Weekend Update: November 18-19, 2023

Next week at Maine Crime Writers there will be posts by Kate Flora (Monday), Sandra Neily (Tuesday), Dick Cass (Wednesday) and Matt Cost (Friday). Happy Thanksgiving, everyone!

In the news department, here’s what’s happening with some of us who blog regularly at Maine Crime Writers:

 Body Contest Results? Are, alas, delayed, but will post next week.

Kate Flora is thrilled that book 8 in her Joe Burgess police procedural series will debut in December.
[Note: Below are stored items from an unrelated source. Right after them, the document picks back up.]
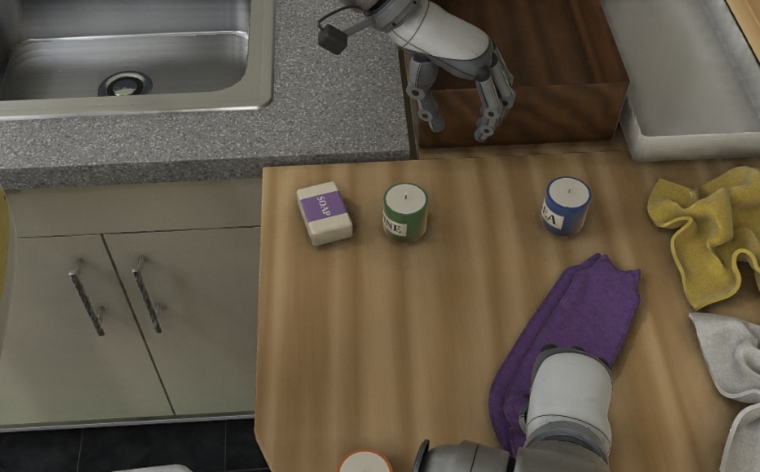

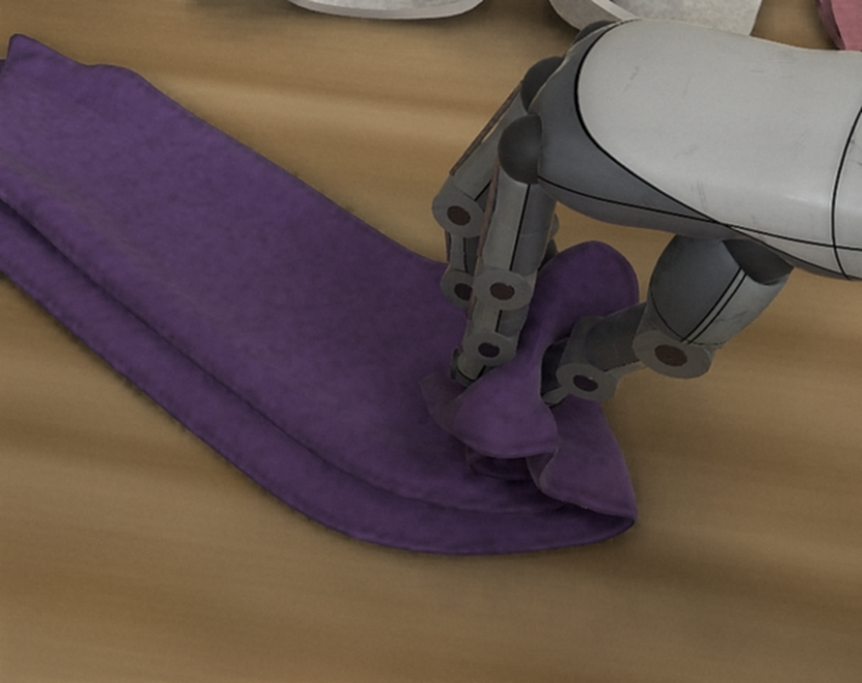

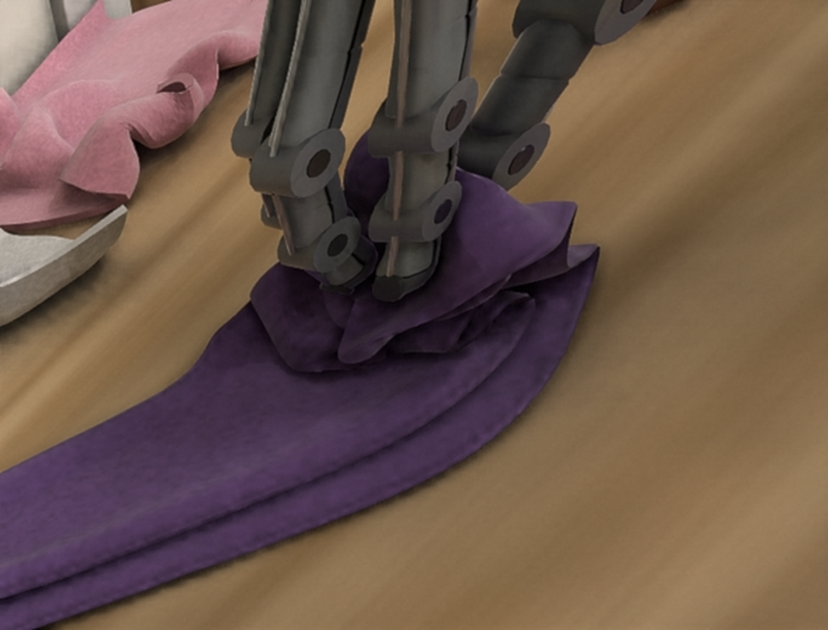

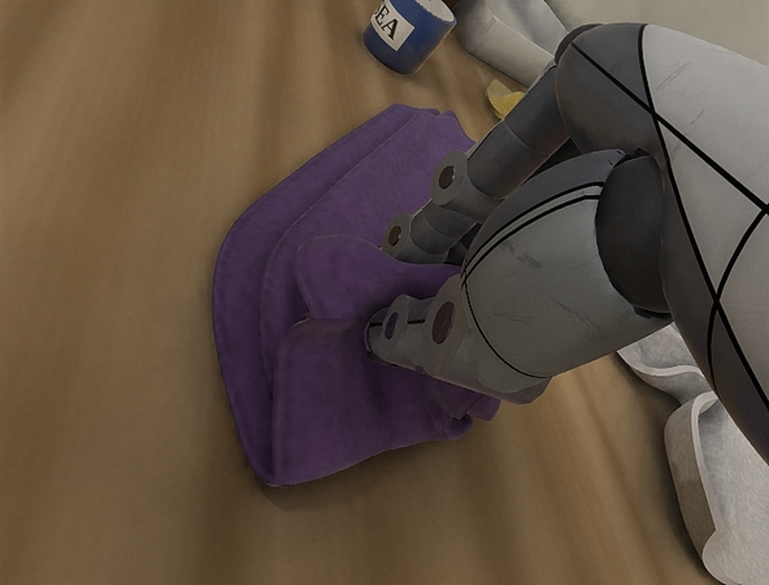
John Clark has had several good things happen recently. One of his short stories was selected by the Principal Foundation for Money Chronicles: A Story initiative. Read on for more details here: https://short-edition.com/en/contest/principal-2023/finalists

In late October, one of his stories was featured on Mysteryrat’s Maze podcast. https://mysteryratsmaze.podbean.com/e/when-a-prank-goes-bad-by-john-r-clark/

His latest anthology Dark Maine is out and available at Amazon, or from the author

On a note unrelated to crime (we hope) don’t miss Gardens Aglow, the seasonal light display at the Coastal Maine Botanical Garden.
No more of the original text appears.